The absence of others felt louder than their presence.
“Say it plainly,” Lord Ithalar demanded. “What did the dragon want?”
Elarion did not sit.
“He claims there was an accord after the First War. That we were never to disturb the Root beneath the World Tree.”
A murmur rippled outward.
“There is no record of such an accord,” one of the archmages snapped.
“There is no record of many things,” Lysa said quietly from Elarion’s side.
Ithalar’s gaze hardened. “And you believe a dragon envoy over the memory of our own ancestors?”

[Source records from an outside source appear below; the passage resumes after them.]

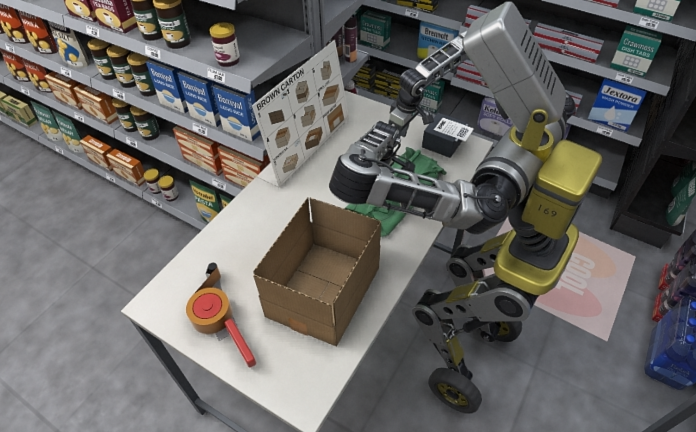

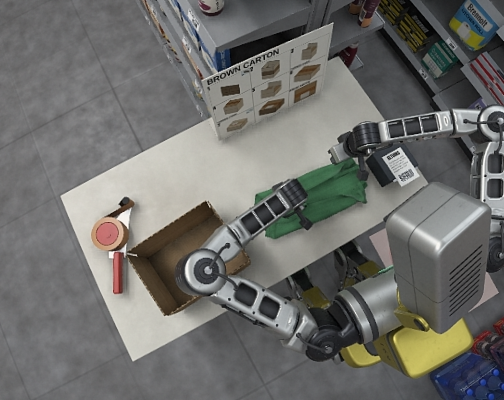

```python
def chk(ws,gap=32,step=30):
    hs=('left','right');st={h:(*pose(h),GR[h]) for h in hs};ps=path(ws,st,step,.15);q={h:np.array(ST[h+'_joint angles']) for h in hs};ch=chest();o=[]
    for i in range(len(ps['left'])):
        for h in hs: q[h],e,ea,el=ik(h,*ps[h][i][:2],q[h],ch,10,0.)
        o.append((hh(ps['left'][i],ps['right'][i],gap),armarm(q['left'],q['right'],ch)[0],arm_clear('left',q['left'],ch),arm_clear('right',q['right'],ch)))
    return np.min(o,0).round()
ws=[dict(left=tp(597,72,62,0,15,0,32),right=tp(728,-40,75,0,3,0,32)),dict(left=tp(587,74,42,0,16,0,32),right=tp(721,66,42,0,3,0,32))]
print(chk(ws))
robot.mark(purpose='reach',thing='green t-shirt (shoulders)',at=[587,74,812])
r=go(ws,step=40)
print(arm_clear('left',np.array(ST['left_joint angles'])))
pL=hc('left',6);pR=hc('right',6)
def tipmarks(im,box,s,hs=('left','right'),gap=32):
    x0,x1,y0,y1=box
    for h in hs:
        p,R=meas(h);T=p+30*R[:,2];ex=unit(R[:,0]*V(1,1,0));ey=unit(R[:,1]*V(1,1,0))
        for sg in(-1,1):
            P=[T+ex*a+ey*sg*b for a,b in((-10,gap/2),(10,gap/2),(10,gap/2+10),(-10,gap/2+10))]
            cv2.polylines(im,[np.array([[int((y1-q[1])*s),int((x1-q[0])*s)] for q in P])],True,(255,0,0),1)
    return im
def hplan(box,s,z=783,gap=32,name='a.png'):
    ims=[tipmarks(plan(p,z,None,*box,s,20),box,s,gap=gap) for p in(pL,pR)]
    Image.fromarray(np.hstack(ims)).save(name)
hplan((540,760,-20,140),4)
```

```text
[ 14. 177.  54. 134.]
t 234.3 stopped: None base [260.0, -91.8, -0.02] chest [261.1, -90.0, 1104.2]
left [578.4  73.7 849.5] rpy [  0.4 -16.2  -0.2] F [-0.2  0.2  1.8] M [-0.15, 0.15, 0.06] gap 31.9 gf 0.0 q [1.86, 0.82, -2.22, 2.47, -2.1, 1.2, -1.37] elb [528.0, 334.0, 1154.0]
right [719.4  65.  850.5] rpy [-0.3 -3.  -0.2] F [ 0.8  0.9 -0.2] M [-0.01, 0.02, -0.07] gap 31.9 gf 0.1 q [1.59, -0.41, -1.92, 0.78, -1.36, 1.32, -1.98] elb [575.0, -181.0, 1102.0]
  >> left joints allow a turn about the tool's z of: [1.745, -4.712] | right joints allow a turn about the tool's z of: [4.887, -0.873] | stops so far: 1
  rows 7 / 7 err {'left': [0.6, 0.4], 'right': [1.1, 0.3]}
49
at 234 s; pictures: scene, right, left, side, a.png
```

“I believe,” Elarion replied evenly, “that the dragons are afraid.”
Silence.
That struck deeper than accusation.
“Afraid?” Seredin echoed.
“Yes.”
He did not mention the voice beneath the earth. Not yet.
“If Vaelkorath attacked to reinforce a seal rather than destroy us,” Elarion continued, “then Evermere was collateral. Not target.”
“And you would trust that distinction?” Ithalar pressed. “Our people are ash.”
Elarion’s jaw tightened.
“I do not trust them. But I will not ignore the possibility that we are missing the greater threat.”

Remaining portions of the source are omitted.